Kedua dimiensi itu adalah satu kesatuan tak terpisahkan. Satu dimensi hilang, maka shalat Anda tidak sempurna. Bila
Anda hanya mengutamakan yang spiritual saja, dengan mengabaikan yang ritual (seperti tidak mengkuti cara-cara
shalat Rasulluah secara benar, menambahkan atau mengurangi, atau meniggalkannya sema sekali) itu tidak sah.
Dengan bahasa lain, shalat yang ditambah dengan menerjemahkan setiap bacaannya ke dalam bahasa Indonesia, itu
bukan shalat yang dicontohkan Rasullah. Maka, itu tidak disebut shalat, apapun alasan dan tujuannya.

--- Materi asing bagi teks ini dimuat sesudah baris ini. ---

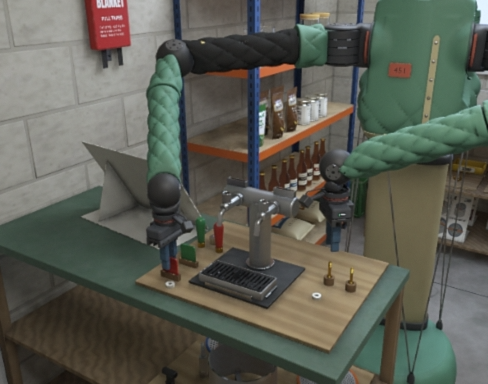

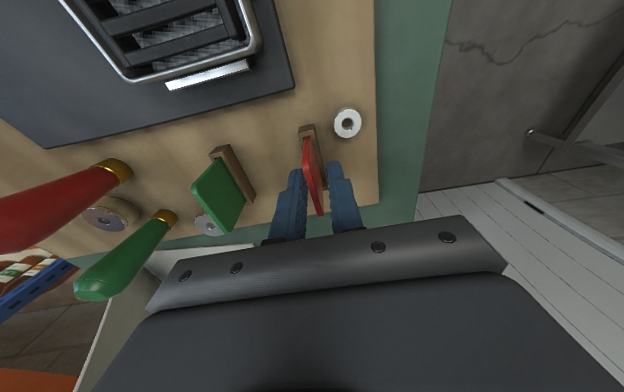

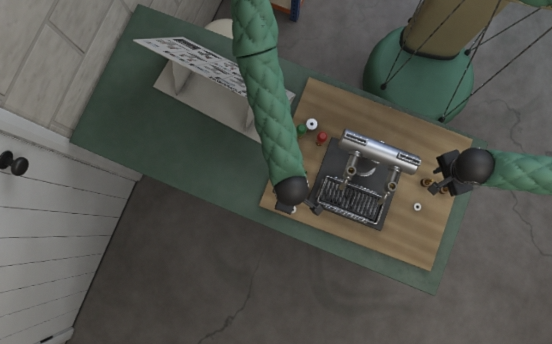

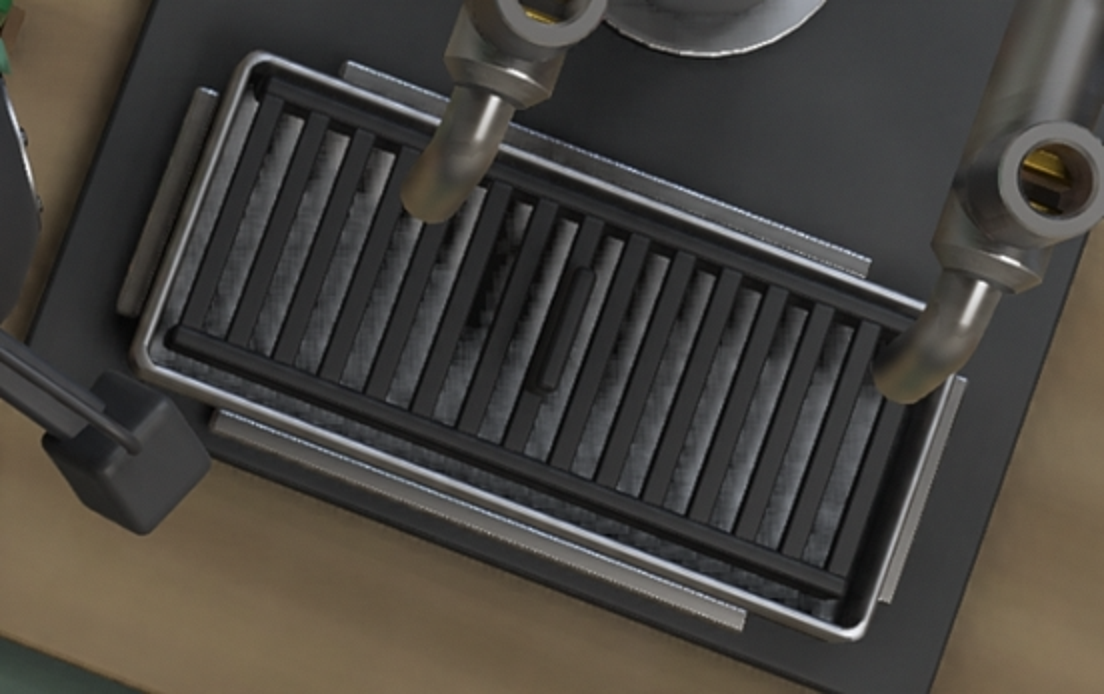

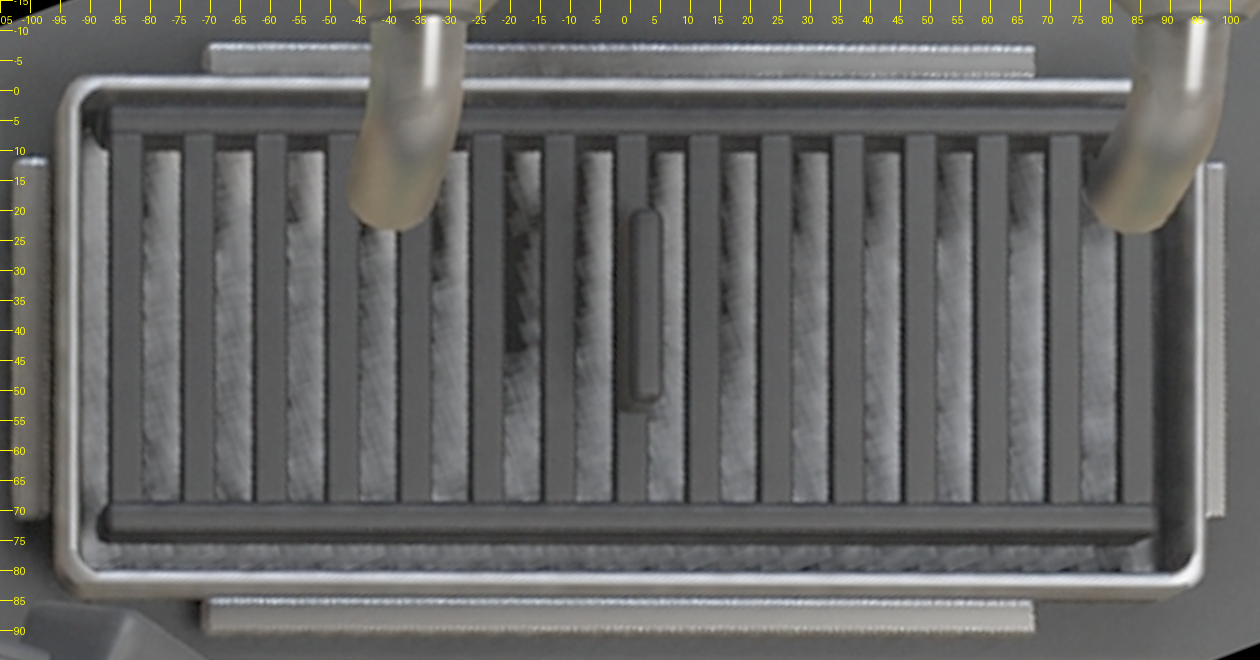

Sebaliknya, bila yang Anda utamakan hanya yang ritual saja dengan mengabaikan yang spiritual, boleh jadi shalat Anda
sah secara fikih. Tetapi, tidak akan membawa dampak apa-apa pada diri Anda. Karena yang Anda ambil hanya gerakan
shalatnya saja. Sementara ruhani shalat itu Anda campakkan begitu saja. Bahkan bila yang anda abaikan dari dimensi
spiritual shalat itu adalah keikhlasan, akibatnya fatal. Shalat Anda menjadi tidak bernilai apa-apa di sisi-
Nya. Naudzubillahi mindzaalika. Wallahu Alam bish shawab.